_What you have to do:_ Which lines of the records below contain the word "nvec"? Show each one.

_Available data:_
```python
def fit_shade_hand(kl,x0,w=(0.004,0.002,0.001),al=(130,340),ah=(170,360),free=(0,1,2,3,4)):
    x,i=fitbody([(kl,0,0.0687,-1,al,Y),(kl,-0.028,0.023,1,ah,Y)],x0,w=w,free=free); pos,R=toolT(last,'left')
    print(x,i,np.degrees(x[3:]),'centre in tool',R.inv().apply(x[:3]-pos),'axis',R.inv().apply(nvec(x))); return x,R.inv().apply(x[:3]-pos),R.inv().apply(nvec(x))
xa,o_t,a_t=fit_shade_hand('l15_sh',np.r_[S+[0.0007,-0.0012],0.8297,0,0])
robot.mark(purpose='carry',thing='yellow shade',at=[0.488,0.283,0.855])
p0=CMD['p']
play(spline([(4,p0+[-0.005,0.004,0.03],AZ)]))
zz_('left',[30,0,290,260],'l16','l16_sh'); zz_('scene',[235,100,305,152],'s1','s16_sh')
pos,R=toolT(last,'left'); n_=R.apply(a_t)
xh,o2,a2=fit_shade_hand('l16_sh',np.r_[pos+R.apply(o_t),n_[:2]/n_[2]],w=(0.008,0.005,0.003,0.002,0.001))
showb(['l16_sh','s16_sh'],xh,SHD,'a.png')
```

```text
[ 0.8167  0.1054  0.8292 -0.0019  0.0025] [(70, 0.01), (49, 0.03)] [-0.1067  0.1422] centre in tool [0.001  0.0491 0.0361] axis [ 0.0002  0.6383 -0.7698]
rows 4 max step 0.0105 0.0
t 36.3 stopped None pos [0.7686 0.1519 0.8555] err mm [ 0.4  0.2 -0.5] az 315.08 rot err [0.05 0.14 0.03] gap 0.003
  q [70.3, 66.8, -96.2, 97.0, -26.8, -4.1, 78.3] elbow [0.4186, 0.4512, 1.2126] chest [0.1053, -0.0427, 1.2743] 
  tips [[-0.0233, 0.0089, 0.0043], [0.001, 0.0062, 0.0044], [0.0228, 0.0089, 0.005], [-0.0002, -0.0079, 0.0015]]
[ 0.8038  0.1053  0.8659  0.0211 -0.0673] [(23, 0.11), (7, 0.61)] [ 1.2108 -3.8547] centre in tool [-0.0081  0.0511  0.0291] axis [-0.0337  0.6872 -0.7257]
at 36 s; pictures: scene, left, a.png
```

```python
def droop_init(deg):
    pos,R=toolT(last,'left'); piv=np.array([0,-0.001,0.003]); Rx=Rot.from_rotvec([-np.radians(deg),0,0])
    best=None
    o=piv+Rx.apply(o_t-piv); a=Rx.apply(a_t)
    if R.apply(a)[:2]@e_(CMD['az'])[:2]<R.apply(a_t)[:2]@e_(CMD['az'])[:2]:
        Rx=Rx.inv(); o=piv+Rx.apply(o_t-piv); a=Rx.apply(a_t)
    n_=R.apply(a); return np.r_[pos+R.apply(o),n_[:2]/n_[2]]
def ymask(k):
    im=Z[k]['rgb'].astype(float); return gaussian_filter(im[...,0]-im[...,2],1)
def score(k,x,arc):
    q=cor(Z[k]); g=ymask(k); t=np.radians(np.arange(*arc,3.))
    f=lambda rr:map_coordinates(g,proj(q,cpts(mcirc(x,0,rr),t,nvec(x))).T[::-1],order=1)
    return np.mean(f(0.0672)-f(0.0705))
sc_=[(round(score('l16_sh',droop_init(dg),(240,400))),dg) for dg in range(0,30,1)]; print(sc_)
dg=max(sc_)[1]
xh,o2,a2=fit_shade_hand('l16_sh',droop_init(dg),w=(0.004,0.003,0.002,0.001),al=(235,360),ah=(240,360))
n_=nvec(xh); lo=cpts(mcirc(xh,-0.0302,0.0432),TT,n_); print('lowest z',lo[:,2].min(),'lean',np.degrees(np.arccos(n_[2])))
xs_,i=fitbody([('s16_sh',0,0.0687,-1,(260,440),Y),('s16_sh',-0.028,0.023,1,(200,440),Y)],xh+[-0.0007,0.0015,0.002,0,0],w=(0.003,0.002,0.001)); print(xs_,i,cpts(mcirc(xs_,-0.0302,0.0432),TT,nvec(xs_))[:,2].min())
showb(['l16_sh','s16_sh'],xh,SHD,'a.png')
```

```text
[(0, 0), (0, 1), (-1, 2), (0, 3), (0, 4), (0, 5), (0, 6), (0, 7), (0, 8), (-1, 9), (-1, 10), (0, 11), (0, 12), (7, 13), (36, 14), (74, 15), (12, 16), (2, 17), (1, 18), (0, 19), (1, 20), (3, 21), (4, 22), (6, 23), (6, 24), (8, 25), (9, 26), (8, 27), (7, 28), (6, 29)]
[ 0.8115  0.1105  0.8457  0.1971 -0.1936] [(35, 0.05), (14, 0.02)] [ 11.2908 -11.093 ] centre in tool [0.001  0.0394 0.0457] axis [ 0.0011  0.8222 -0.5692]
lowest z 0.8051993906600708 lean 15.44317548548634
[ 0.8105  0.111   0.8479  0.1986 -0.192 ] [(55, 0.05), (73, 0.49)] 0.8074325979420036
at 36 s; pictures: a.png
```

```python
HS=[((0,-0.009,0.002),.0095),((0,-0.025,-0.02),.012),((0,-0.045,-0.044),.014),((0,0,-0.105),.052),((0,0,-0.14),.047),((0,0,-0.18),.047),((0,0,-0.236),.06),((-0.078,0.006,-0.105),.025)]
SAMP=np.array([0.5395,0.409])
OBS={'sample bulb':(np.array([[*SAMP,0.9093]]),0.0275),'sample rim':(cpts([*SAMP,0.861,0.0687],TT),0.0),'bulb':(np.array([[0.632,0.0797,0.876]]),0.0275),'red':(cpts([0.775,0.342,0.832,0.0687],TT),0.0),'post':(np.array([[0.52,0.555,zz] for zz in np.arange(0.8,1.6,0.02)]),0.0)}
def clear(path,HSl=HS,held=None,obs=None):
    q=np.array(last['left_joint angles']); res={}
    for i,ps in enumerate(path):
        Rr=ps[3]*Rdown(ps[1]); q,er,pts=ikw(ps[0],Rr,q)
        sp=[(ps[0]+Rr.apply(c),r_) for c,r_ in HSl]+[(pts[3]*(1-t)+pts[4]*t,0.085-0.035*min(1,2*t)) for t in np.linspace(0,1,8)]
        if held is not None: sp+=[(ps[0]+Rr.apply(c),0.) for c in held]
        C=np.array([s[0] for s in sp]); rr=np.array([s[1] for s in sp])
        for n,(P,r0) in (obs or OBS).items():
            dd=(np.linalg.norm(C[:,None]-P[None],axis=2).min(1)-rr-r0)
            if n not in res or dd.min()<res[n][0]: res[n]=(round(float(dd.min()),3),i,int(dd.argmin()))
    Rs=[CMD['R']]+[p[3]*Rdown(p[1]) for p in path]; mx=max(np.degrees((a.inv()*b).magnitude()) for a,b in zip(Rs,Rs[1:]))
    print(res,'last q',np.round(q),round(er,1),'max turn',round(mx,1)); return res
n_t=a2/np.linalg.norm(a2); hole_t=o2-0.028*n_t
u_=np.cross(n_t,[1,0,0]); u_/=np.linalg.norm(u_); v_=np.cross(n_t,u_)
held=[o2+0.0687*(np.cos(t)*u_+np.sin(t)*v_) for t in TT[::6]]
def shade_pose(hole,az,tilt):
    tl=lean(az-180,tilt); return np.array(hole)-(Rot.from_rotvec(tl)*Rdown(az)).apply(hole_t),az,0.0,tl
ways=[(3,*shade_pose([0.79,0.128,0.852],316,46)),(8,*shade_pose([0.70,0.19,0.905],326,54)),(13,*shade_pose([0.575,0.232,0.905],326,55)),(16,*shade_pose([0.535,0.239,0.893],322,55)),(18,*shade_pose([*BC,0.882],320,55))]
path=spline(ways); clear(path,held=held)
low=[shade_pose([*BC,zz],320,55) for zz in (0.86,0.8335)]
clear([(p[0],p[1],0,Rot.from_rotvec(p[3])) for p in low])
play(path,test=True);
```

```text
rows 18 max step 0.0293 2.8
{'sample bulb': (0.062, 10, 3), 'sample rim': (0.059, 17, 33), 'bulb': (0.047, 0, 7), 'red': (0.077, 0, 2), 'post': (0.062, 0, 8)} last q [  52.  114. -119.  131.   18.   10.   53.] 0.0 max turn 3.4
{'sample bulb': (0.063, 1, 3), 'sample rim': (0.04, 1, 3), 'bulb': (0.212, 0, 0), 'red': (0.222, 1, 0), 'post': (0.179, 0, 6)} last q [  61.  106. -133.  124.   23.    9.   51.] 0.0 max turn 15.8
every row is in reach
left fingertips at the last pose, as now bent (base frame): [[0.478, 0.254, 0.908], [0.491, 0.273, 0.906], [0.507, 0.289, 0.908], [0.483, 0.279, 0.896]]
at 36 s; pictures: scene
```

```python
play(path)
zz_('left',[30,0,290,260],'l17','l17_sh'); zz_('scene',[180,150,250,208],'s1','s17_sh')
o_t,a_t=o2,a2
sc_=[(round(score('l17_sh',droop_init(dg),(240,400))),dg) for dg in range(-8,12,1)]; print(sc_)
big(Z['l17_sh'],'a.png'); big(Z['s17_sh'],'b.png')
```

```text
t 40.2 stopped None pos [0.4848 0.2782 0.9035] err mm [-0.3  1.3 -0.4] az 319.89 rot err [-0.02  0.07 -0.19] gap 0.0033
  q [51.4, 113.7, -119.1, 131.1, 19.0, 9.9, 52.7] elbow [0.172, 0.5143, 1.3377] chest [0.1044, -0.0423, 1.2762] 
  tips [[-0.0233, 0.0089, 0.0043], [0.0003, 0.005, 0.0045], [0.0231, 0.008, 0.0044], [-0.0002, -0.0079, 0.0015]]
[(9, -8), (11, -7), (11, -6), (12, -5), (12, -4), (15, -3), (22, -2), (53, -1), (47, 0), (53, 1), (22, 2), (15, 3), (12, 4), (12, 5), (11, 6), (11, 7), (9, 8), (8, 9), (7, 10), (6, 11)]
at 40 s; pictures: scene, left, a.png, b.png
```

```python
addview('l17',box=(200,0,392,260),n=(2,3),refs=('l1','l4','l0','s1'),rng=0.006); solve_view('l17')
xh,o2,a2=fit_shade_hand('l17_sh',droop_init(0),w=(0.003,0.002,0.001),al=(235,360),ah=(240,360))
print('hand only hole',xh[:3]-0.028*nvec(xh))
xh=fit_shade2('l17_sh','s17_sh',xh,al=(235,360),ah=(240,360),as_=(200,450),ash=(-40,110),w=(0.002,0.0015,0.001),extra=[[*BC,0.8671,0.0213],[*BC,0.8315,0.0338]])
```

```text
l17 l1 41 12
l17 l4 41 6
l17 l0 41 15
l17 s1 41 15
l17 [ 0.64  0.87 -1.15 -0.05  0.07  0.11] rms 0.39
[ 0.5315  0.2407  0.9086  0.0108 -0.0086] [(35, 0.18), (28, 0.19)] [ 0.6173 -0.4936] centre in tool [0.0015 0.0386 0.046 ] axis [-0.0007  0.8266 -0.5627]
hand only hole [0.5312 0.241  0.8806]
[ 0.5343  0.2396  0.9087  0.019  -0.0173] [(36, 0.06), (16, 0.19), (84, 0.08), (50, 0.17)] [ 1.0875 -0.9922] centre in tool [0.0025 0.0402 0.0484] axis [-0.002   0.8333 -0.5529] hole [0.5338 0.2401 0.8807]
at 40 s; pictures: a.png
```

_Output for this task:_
    print(x,i,np.degrees(x[3:]),'centre in tool',R.inv().apply(x[:3]-pos),'axis',R.inv().apply(nvec(x))); return x,R.inv().apply(x[:3]-pos),R.inv().apply(nvec(x))
    f=lambda rr:map_coordinates(g,proj(q,cpts(mcirc(x,0,rr),t,nvec(x))).T[::-1],order=1)
n_=nvec(xh); lo=cpts(mcirc(xh,-0.0302,0.0432),TT,n_); print('lowest z',lo[:,2].min(),'lean',np.degrees(np.arccos(n_[2])))
xs_,i=fitbody([('s16_sh',0,0.0687,-1,(260,440),Y),('s16_sh',-0.028,0.023,1,(200,440),Y)],xh+[-0.0007,0.0015,0.002,0,0],w=(0.003,0.002,0.001)); print(xs_,i,cpts(mcirc(xs_,-0.0302,0.0432),TT,nvec(xs_))[:,2].min())
print('hand only hole',xh[:3]-0.028*nvec(xh))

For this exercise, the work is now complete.